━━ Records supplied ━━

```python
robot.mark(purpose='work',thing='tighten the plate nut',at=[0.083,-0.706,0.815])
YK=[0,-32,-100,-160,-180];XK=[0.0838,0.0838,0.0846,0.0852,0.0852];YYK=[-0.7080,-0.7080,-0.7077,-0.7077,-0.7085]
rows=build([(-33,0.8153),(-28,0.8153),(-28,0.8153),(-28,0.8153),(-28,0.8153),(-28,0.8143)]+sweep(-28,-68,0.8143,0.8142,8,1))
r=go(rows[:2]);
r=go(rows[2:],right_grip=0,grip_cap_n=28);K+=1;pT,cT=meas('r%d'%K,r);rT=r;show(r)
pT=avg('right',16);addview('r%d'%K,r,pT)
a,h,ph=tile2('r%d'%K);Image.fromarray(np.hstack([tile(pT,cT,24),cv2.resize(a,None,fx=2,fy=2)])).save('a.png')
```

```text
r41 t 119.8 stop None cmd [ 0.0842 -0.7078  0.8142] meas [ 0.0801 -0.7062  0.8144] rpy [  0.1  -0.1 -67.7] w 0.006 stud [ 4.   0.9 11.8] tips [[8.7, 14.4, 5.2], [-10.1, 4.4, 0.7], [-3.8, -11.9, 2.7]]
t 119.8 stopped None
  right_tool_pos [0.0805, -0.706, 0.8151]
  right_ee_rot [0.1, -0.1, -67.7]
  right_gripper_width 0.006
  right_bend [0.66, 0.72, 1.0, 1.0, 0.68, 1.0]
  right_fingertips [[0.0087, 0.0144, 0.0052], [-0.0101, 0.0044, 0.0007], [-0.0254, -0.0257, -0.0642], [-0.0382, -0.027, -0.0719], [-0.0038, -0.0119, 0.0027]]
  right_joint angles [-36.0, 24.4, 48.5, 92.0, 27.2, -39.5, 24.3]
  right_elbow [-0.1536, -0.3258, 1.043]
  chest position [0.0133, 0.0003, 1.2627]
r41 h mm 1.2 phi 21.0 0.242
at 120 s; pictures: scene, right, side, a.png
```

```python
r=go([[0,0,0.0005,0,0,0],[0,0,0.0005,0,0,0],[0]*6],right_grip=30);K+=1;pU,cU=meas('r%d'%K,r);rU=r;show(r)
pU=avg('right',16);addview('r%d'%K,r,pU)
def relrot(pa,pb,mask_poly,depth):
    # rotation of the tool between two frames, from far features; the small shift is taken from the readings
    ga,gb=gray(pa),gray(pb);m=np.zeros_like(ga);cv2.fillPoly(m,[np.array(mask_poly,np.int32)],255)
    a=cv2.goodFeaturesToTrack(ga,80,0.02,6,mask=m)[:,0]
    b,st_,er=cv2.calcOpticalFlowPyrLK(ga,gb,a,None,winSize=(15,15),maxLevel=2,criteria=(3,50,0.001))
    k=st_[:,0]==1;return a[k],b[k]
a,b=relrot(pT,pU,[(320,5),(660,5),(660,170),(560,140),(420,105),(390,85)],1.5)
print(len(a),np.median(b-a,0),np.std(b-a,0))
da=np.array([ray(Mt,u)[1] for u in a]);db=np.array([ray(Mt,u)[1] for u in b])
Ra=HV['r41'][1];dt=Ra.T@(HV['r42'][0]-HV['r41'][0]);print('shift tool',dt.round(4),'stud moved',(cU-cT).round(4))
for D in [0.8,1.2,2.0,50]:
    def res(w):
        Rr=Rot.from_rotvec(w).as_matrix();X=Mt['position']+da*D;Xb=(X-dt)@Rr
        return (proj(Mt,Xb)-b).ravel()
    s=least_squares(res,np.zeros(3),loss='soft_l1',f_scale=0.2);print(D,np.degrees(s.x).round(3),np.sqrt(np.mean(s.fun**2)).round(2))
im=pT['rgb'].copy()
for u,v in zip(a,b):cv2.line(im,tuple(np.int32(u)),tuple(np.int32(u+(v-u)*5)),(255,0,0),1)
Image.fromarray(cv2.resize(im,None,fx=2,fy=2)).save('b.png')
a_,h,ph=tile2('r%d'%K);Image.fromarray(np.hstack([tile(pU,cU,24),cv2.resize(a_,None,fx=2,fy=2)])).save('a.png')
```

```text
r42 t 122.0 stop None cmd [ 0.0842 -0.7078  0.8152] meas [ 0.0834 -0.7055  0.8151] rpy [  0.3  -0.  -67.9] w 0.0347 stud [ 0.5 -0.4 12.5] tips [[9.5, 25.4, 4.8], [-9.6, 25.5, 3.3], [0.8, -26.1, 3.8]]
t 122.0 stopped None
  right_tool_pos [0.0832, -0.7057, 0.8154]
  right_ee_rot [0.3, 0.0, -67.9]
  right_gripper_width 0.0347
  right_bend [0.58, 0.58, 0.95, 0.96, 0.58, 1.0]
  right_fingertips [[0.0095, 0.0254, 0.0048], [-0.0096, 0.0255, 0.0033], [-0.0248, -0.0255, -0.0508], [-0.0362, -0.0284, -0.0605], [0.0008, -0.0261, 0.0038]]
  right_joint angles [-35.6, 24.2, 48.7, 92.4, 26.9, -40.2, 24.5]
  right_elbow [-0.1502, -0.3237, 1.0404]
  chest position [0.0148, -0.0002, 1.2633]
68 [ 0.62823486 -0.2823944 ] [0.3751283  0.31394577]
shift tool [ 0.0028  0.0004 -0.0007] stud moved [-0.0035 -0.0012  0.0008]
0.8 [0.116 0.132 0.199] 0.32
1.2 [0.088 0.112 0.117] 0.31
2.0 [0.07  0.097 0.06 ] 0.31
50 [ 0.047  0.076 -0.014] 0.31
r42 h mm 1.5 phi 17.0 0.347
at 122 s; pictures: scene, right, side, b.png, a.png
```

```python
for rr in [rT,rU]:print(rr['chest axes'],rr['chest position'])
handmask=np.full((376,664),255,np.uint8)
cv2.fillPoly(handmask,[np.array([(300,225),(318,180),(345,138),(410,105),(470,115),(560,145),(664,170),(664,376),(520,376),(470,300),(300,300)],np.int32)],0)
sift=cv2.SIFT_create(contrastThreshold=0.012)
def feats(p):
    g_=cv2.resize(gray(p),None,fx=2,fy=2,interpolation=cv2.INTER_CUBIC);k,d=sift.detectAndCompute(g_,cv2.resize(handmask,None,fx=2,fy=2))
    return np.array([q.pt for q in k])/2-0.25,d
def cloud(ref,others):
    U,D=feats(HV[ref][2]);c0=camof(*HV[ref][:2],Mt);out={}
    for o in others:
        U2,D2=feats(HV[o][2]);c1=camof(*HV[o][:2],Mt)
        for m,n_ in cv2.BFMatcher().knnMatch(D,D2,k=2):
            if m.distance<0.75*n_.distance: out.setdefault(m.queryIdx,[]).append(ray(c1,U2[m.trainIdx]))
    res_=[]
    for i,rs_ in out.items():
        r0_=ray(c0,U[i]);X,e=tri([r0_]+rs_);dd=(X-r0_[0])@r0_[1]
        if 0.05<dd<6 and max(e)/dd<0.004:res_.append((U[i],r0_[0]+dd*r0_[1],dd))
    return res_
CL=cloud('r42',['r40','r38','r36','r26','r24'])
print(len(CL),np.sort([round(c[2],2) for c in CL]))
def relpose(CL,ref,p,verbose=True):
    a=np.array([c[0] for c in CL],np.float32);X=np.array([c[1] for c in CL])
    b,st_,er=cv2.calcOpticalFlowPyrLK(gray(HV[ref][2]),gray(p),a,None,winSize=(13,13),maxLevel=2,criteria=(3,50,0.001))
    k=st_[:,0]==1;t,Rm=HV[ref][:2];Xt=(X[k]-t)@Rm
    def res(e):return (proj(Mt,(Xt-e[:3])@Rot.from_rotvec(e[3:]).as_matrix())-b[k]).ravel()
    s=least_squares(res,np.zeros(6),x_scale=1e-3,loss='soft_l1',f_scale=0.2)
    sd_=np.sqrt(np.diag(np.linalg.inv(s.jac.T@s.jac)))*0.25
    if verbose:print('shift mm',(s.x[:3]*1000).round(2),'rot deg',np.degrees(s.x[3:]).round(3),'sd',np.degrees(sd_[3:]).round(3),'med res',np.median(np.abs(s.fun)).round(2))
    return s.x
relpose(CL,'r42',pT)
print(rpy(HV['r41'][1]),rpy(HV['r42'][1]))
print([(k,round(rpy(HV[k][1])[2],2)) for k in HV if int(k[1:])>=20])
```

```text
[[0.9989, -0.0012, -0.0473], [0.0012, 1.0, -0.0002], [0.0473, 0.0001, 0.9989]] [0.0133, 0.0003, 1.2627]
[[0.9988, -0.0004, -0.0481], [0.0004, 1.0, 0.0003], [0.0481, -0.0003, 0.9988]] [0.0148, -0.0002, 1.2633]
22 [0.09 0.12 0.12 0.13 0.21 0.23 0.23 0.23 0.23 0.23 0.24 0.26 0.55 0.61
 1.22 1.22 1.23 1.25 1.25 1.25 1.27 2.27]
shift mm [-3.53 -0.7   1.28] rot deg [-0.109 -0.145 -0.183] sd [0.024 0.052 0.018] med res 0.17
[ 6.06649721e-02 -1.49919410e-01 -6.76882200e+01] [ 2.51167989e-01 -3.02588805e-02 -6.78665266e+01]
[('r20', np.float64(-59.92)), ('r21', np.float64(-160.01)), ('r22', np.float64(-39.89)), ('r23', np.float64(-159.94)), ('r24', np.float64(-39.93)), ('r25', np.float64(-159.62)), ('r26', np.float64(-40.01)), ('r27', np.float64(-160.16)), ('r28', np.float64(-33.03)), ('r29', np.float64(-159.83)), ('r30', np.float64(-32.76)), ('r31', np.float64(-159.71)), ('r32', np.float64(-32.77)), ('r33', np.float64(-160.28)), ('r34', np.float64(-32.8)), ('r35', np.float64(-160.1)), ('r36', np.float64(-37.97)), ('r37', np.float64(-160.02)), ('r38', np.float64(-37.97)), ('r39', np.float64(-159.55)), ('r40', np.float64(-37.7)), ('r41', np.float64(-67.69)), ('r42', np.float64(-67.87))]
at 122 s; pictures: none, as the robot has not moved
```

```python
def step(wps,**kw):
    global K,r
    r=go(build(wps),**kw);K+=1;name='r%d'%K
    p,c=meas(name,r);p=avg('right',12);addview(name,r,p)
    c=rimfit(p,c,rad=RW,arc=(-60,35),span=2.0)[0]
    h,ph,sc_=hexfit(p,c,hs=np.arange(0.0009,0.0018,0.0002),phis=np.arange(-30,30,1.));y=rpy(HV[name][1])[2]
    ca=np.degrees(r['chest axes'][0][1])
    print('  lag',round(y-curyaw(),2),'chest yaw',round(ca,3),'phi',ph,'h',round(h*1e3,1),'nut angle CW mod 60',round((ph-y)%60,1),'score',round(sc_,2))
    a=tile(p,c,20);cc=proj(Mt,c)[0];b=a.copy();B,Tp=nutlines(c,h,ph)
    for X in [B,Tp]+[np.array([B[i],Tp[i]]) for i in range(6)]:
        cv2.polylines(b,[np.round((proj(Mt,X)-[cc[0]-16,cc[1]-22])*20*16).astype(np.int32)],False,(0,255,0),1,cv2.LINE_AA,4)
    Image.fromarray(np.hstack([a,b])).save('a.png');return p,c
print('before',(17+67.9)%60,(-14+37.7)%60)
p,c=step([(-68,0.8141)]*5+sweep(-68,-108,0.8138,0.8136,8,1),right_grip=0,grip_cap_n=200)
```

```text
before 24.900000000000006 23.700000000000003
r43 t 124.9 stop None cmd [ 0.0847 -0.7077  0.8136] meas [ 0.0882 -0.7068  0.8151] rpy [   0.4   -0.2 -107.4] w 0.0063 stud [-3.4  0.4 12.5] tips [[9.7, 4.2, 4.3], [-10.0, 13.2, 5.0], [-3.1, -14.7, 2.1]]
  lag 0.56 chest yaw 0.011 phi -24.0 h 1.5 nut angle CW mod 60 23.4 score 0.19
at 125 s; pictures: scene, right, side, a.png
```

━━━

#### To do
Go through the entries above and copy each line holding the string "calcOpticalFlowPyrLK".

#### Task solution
    b,st_,er=cv2.calcOpticalFlowPyrLK(ga,gb,a,None,winSize=(15,15),maxLevel=2,criteria=(3,50,0.001))
    b,st_,er=cv2.calcOpticalFlowPyrLK(gray(HV[ref][2]),gray(p),a,None,winSize=(13,13),maxLevel=2,criteria=(3,50,0.001))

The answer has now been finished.